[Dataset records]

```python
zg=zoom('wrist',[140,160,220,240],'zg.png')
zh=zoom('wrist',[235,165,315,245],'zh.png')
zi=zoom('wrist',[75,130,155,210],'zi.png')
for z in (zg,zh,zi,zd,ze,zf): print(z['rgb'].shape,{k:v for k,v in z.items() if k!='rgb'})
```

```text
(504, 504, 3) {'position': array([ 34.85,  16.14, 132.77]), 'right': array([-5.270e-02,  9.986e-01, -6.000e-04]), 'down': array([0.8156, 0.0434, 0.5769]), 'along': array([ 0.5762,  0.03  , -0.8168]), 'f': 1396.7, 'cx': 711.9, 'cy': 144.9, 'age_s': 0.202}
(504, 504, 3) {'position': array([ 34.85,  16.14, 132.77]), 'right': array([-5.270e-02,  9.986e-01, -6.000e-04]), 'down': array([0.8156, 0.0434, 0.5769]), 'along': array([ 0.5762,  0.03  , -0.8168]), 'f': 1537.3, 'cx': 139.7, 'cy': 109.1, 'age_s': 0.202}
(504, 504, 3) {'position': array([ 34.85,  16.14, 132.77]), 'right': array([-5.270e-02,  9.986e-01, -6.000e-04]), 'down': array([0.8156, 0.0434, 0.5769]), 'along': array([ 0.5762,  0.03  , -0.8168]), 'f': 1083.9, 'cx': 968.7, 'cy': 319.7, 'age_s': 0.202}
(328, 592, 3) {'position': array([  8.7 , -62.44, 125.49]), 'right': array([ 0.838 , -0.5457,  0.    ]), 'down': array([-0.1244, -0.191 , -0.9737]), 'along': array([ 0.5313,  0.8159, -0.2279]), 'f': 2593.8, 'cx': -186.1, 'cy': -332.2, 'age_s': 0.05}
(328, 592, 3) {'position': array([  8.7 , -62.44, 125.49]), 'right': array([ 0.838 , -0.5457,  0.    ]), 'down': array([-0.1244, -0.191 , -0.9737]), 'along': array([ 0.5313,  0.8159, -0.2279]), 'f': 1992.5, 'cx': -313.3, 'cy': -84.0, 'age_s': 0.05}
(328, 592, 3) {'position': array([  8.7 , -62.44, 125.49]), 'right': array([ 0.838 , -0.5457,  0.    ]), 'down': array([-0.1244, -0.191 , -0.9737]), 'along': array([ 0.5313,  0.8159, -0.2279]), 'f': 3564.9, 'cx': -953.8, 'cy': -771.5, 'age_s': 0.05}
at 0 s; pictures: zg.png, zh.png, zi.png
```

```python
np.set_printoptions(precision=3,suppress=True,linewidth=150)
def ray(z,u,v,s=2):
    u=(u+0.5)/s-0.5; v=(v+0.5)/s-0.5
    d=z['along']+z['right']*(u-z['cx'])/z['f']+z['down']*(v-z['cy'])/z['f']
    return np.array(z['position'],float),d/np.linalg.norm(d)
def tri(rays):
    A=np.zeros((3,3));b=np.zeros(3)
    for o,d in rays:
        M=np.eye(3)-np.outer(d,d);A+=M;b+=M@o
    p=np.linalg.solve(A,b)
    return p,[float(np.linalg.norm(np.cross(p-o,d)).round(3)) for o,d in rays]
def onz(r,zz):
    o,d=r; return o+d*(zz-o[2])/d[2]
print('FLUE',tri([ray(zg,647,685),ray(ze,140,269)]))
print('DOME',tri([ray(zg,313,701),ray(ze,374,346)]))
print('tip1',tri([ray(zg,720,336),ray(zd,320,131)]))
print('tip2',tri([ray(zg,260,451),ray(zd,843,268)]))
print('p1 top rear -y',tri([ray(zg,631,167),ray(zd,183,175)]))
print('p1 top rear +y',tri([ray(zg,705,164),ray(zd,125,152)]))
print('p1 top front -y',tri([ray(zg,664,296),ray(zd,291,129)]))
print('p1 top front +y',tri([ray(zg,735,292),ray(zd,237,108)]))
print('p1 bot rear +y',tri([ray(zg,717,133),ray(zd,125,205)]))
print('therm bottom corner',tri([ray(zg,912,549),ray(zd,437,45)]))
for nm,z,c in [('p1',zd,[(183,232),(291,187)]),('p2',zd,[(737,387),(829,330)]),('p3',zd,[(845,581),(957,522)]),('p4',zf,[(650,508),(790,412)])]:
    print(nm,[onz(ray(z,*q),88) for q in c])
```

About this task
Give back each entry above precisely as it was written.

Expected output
```python
zg=zoom('wrist',[140,160,220,240],'zg.png')
zh=zoom('wrist',[235,165,315,245],'zh.png')
zi=zoom('wrist',[75,130,155,210],'zi.png')
for z in (zg,zh,zi,zd,ze,zf): print(z['rgb'].shape,{k:v for k,v in z.items() if k!='rgb'})
```

```text
(504, 504, 3) {'position': array([ 34.85,  16.14, 132.77]), 'right': array([-5.270e-02,  9.986e-01, -6.000e-04]), 'down': array([0.8156, 0.0434, 0.5769]), 'along': array([ 0.5762,  0.03  , -0.8168]), 'f': 1396.7, 'cx': 711.9, 'cy': 144.9, 'age_s': 0.202}
(504, 504, 3) {'position': array([ 34.85,  16.14, 132.77]), 'right': array([-5.270e-02,  9.986e-01, -6.000e-04]), 'down': array([0.8156, 0.0434, 0.5769]), 'along': array([ 0.5762,  0.03  , -0.8168]), 'f': 1537.3, 'cx': 139.7, 'cy': 109.1, 'age_s': 0.202}
(504, 504, 3) {'position': array([ 34.85,  16.14, 132.77]), 'right': array([-5.270e-02,  9.986e-01, -6.000e-04]), 'down': array([0.8156, 0.0434, 0.5769]), 'along': array([ 0.5762,  0.03  , -0.8168]), 'f': 1083.9, 'cx': 968.7, 'cy': 319.7, 'age_s': 0.202}
(328, 592, 3) {'position': array([  8.7 , -62.44, 125.49]), 'right': array([ 0.838 , -0.5457,  0.    ]), 'down': array([-0.1244, -0.191 , -0.9737]), 'along': array([ 0.5313,  0.8159, -0.2279]), 'f': 2593.8, 'cx': -186.1, 'cy': -332.2, 'age_s': 0.05}
(328, 592, 3) {'position': array([  8.7 , -62.44, 125.49]), 'right': array([ 0.838 , -0.5457,  0.    ]), 'down': array([-0.1244, -0.191 , -0.9737]), 'along': array([ 0.5313,  0.8159, -0.2279]), 'f': 1992.5, 'cx': -313.3, 'cy': -84.0, 'age_s': 0.05}
(328, 592, 3) {'position': array([  8.7 , -62.44, 125.49]), 'right': array([ 0.838 , -0.5457,  0.    ]), 'down': array([-0.1244, -0.191 , -0.9737]), 'along': array([ 0.5313,  0.8159, -0.2279]), 'f': 3564.9, 'cx': -953.8, 'cy': -771.5, 'age_s': 0.05}
at 0 s; pictures: zg.png, zh.png, zi.png
```

```python
np.set_printoptions(precision=3,suppress=True,linewidth=150)
def ray(z,u,v,s=2):
    u=(u+0.5)/s-0.5; v=(v+0.5)/s-0.5
    d=z['along']+z['right']*(u-z['cx'])/z['f']+z['down']*(v-z['cy'])/z['f']
    return np.array(z['position'],float),d/np.linalg.norm(d)
def tri(rays):
    A=np.zeros((3,3));b=np.zeros(3)
    for o,d in rays:
        M=np.eye(3)-np.outer(d,d);A+=M;b+=M@o
    p=np.linalg.solve(A,b)
    return p,[float(np.linalg.norm(np.cross(p-o,d)).round(3)) for o,d in rays]
def onz(r,zz):
    o,d=r; return o+d*(zz-o[2])/d[2]
print('FLUE',tri([ray(zg,647,685),ray(ze,140,269)]))
print('DOME',tri([ray(zg,313,701),ray(ze,374,346)]))
print('tip1',tri([ray(zg,720,336),ray(zd,320,131)]))
print('tip2',tri([ray(zg,260,451),ray(zd,843,268)]))
print('p1 top rear -y',tri([ray(zg,631,167),ray(zd,183,175)]))
print('p1 top rear +y',tri([ray(zg,705,164),ray(zd,125,152)]))
print('p1 top front -y',tri([ray(zg,664,296),ray(zd,291,129)]))
print('p1 top front +y',tri([ray(zg,735,292),ray(zd,237,108)]))
print('p1 bot rear +y',tri([ray(zg,717,133),ray(zd,125,205)]))
print('therm bottom corner',tri([ray(zg,912,549),ray(zd,437,45)]))
for nm,z,c in [('p1',zd,[(183,232),(291,187)]),('p2',zd,[(737,387),(829,330)]),('p3',zd,[(845,581),(957,522)]),('p4',zf,[(650,508),(790,412)])]:
    print(nm,[onz(ray(z,*q),88) for q in c])
```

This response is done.